“Word and Table: Making
Christ Audible/Visible in Our World”
What a great time to be alive and well and
planted by the Truckee! The flood of Artown and other events threatens to
sweep us away without so much as a place to park! The winds have wreaked
some havoc with our outdoor hospitality. Our damages and inconveniences
have been as nothing compared to those of our sisters and brothers near
Carson City. Please let us know how to support them. Thanks to all who are
helping us serve, like so many Marthas, at the concerts and plays, all who
are spreading the word to others, all who are coming out and enjoying
ourselves as a venue, for arts, for culture, for meditation. Thanks to
those making the stage in the Fellowship Hall more usable. We would love to
be set up as well for exhibiting art work around the parlor and hall!

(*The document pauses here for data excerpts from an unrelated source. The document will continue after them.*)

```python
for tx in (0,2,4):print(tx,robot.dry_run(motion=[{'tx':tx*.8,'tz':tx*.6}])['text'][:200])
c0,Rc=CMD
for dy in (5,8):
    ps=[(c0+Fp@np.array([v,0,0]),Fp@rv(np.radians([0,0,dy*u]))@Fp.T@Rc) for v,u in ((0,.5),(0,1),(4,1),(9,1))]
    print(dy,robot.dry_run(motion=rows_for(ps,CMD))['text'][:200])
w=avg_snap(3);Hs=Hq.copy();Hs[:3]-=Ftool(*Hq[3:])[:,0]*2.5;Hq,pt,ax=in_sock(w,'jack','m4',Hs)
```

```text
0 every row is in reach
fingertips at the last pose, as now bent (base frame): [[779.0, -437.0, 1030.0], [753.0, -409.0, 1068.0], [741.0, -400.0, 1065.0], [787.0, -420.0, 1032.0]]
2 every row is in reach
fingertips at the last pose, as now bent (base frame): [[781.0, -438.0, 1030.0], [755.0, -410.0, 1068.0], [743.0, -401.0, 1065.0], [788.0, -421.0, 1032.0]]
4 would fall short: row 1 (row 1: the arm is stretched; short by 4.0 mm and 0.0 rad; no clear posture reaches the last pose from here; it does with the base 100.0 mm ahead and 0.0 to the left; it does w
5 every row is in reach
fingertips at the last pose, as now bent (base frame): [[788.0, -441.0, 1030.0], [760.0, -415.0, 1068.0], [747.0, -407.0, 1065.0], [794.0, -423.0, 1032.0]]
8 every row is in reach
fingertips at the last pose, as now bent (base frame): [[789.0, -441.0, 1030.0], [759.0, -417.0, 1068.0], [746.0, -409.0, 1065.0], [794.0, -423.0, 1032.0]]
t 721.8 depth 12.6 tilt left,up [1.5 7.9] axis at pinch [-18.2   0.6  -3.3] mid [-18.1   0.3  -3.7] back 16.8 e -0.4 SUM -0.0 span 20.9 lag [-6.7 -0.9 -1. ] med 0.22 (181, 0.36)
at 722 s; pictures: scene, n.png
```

Also be sure to see the Ageless Repertory
performances with Len Overholser. This week there is Great Basin
Chautauqua, too -- especially the populist poetics and prophetics of Woody
Guthrie, Zora Neale Hurston, and Carl Sandburg, author of this year’s theme,
“The People, Yes!” “The people yes / The people live on. / The learning and
blundering people will live on.” As if speaking for Mary and Martha
together, Sandburg continues, “The people hold to the humdrum bidding of
work and food / while reaching out when it comes their way / for lights
beyond the prison of the five senses, / for keepsakes lasting beyond any
hunger or death. / This reaching is alive.” This reaching is alive!
Reaching beyond what is for what may yet be!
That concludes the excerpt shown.